The rationale behind this idea is interesting. If both loop attention and sparse attention are improvements to the attention mechanism within the model and belong to the model structure-level optimization, then it is only an input-level optimization to avoid directly processing the full long text by retrieving relevant information fragments in an external database and then feeding the most relevant fragments into the generative model along with the original input.
The main purpose of this approach is to quickly capture the most relevant pieces of information about the problem at hand from a large number of documents, which may represent only part of the context of the original input or some specific aspects. In other words, this approach places more emphasis on local information and may not be able to grasp the overall meaning of a long text input.
It's like modules separated from each other in a hive.
The statement of the bee model has some joking meanings pointing to the large model manufacturers on the market that use plug-in search to expand the window capacity, and it is difficult for people not to think of the rapid development in recent months, and has been emphasizing its "search gene" Baichuan Intelligence.
On October 30, Baichuan Intelligent released the new Baichuan2-192K large model. The length of the context window is stretched to 192k, which is equivalent to about 350,000 characters in Chinese characters.

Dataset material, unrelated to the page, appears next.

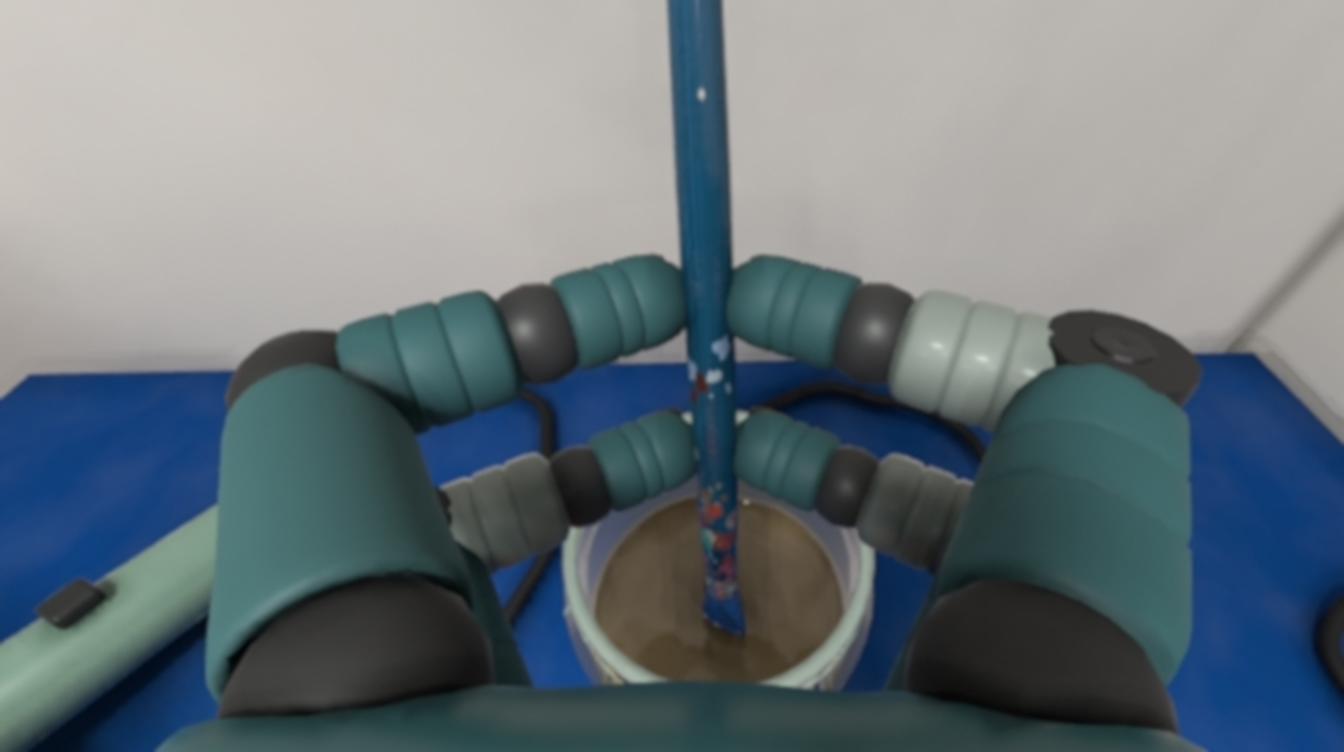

Kimi Chat on the Dark Side of the Moon has expanded the context length of Claude-100K by 25 times, baichuan2-192k almost doubled the upper limit of kimi chat.

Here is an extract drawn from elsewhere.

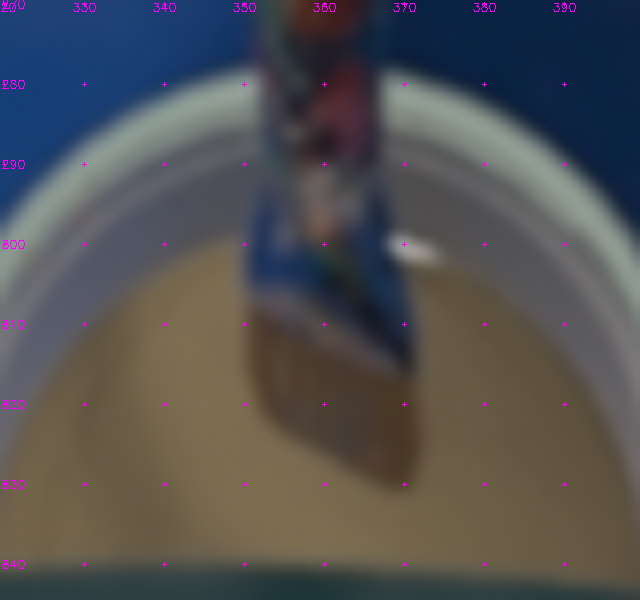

In the Longeval long-window text comprehension evaluation list, the Baichuan 2-192K outperformed the Claude-100K, maintaining strong performance even after a window length of more than 100K, and the latter performed extremely fast after 70K**.

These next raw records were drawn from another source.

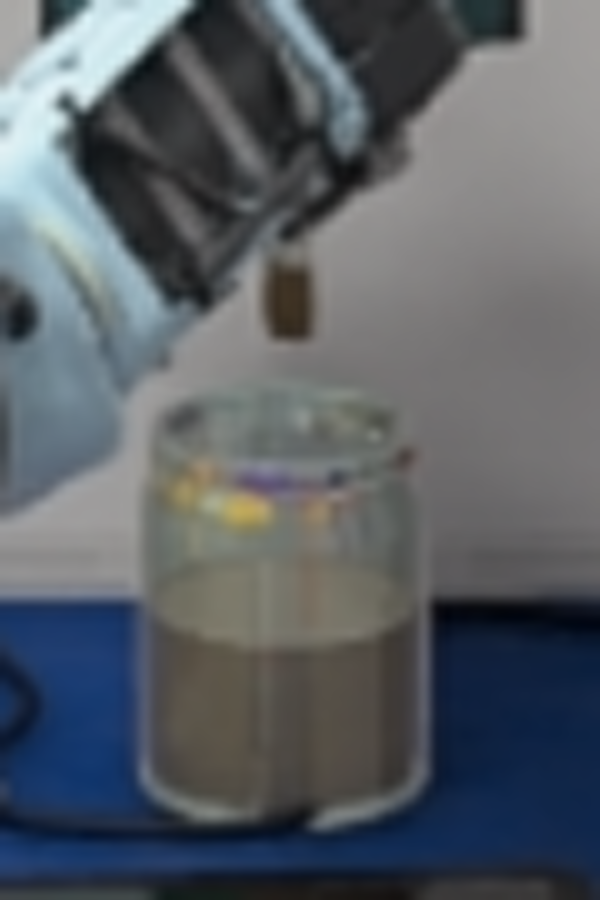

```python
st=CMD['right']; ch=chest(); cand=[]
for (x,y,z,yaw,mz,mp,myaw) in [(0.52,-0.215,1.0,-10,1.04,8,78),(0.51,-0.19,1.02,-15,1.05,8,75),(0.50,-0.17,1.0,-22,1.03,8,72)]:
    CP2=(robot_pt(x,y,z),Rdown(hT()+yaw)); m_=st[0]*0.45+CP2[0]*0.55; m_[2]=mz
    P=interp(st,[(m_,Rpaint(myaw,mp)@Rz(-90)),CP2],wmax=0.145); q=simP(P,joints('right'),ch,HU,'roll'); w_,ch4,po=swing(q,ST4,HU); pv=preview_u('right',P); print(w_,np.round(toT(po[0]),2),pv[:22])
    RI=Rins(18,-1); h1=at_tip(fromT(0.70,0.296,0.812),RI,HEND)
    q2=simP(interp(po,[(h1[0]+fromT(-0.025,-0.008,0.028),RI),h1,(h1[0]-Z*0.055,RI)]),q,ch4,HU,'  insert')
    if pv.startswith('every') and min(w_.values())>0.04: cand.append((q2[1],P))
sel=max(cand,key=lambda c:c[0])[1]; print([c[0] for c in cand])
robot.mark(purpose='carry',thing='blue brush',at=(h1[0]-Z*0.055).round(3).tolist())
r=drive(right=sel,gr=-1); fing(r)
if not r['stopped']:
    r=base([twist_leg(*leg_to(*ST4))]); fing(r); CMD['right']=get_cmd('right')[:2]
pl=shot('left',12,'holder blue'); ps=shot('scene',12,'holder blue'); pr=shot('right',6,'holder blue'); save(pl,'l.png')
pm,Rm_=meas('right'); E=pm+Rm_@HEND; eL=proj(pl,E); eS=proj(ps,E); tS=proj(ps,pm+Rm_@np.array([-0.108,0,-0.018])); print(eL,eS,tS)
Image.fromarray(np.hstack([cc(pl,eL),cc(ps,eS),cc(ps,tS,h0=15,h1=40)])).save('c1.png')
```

But there is another angle of observation on the question "why don't we try a longer context".
The publicly available internet scraping dataset CommonCrawl is the main data of the Llama training dataset**, including C4, another major dataset obtained from CommonCrawl, which accounts for 82% of the Llama training dataset, and the corpus data in Commoncrawl is very short. Harm de Vries, a researcher at ServiceNow, said in an analysis that more than 95% of the corpus data files in this large dataset have less than 2 bytes of tokens, and the vast majority of them are actually in the range of less than 1 k.
Source: Harm de Vries blog "If you want to find long texts with obvious contextual logic, it's even less," says Li Wei.
Longer training is expected to be pinned on books or even Wikipedia, etc. Research by Harm de Vries shows that more than 50% of Wikipedia articles have more than 4k tokens, and more than 75% of books have more than 16k tokens. However, judging from the distribution of the main data ** expected by LLAMA training, the proportion of Wikipedia and books is only 45%, *arxiv) accounted for only 25%。The sum of the three is only 270GB of data, which is less than 10% of CommonCrawl.
Perhaps there is not so much long text corpus that can be used for training at the moment, and transformers who don't read "Dream of Red Mansions" and don't have so many "Dream of Red Mansions" to read, which is a real problem for all those who pursue the length of context.